Vegetation

What would be the best way to paint vegetation over a generated mesh? I’m working on a procedural world generator that works by generating a mesh from a series of vertices (for reference, I’ve based it off of Brackeys’ procedural terrain YouTube tutorial), and I’m at the stage where I need to add vegetation. Specifically grass.

I’ve tried randomly instantiating massive amounts of grass objects over the landscape but that killed performance before I even really got a particularly thick coverage. I experimented with setting the meshes to only render at a certain distance and only when the player is looking at them, but that only helped marginally, and I can only imagine it would get worse when adding more complicated meshes such as trees and bushes.
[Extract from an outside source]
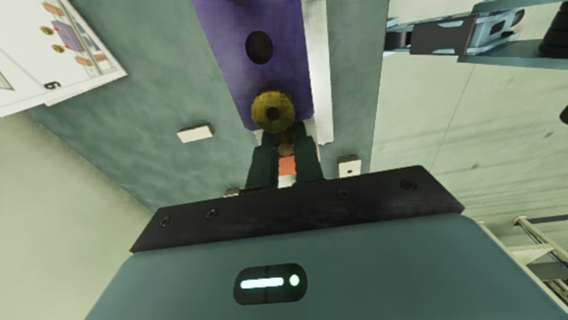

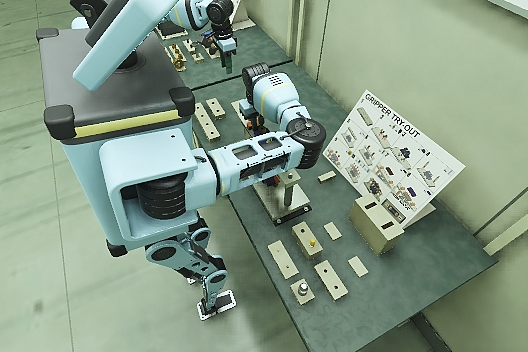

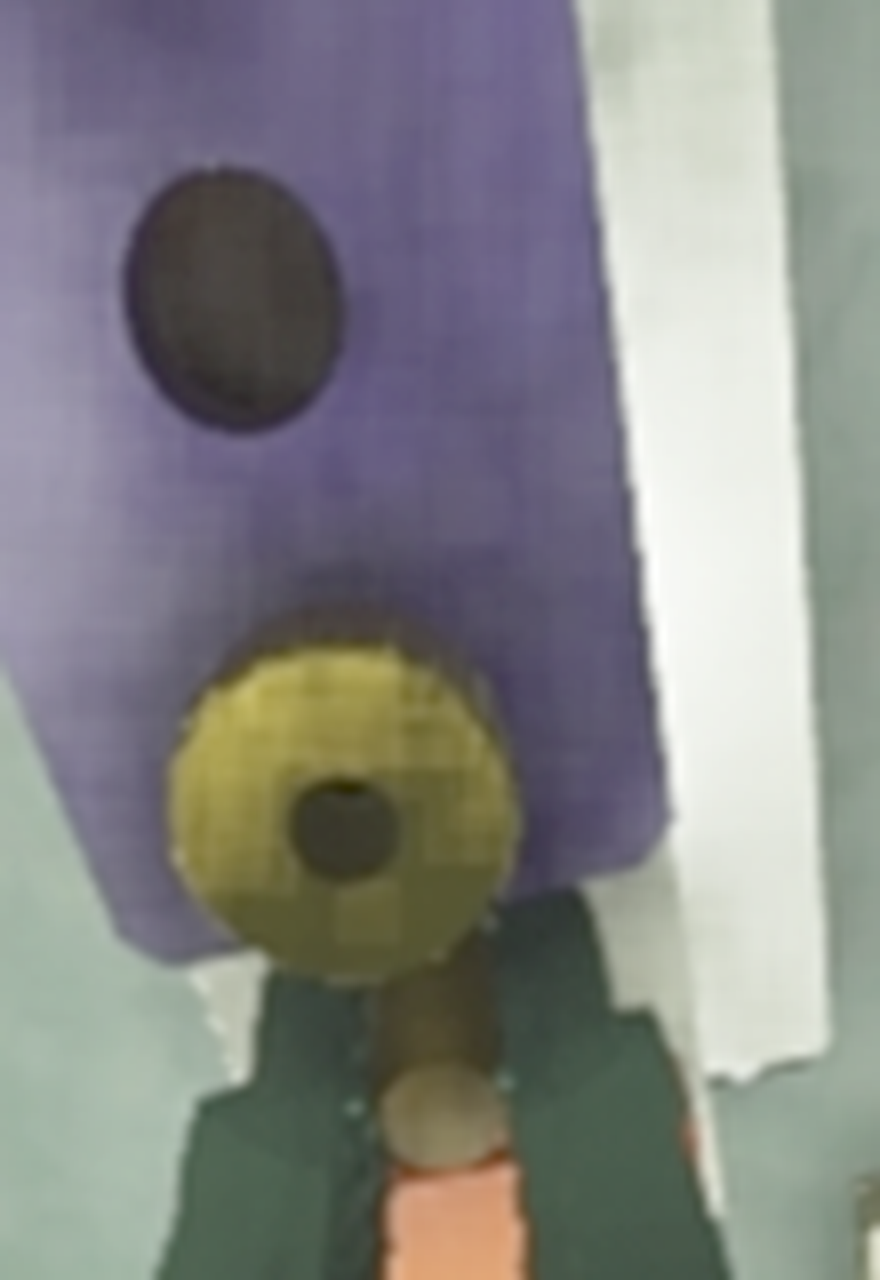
I’m aware that Unity offers terrain generation tools, and I would use them, but I need something that will work with my custom mesh, and not a terrain object made with Unity’s built in tools which to my knowledge is not possible. Unless I’m wrong? Anyway, any help would be greatly appreciated!

For the placement take a look at Poisson Disc Sampling. Sebastian Lague has a nice video on it.
To not kill performance take a look at culling, gpu instantiation, LOD, billboards and not overdoing it otherwise.
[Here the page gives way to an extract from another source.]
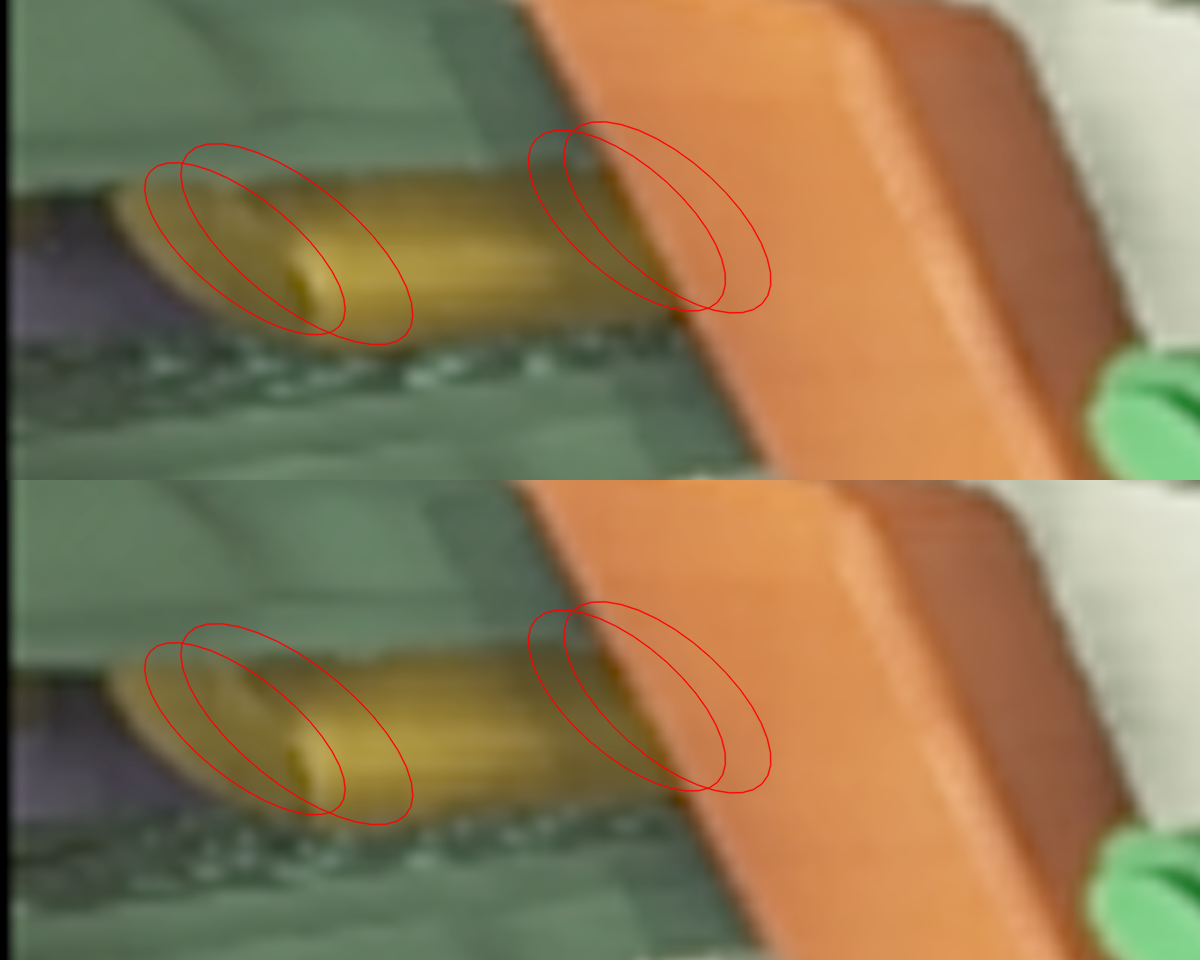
Grass is actually a heavy performance hitter, hence why very few games have extremely lush environments. However, contrary to your assumption, adding trees, rocks and other props would most likely not increase the performance hit that much, since you’d have to render less grass (the one that’s behind the objects) when doing occlusion culling.

Be aware that performance is generally an advanced topic.

ohhhhhh interesting. So if you handle the culling right, then placing a bigger variety of objects can actually reduce the number of objects rendered? That’s very clever, thanks.

Also I checked out Sebastians video on poisson disc sampling and as far as placement goes, that’s exactly what I was looking for, thanks! The concept is actually similar to what I was already doing, but this specific method solves some issues I was running into. Sebastian is a god; I’ve seen a few of his videos before but wasn’t aware of this one, so thanks for the recommendation.

when you say “billboards” are you referring to converting meshes to sprites as they get further away?

More like, if you place bigger objects closer to the camera, then everything fully hidden by them does not need to be rendered. And since bigger objects like trees generally dont have equally as much complexity (and mostly require one instead of many drawcalls), this can save performance. In the end it comes down to the number of drawcalls, as well as the complexity of the scene (triangles) that actually needs to be drawn. This is true, unless you are bottlenecking on the CPU or performing other heavy operations (like ray marching, heavy shading, …) on the GPU.

Yes. Actually, i’ve never used this myself (mostly since i’m rather working on algorithms than actual scene design), but i know that there is some option which turns far away objects like trees into billboard representations of themselves, saving quite a bit of performance and, when done right, being unnoticable.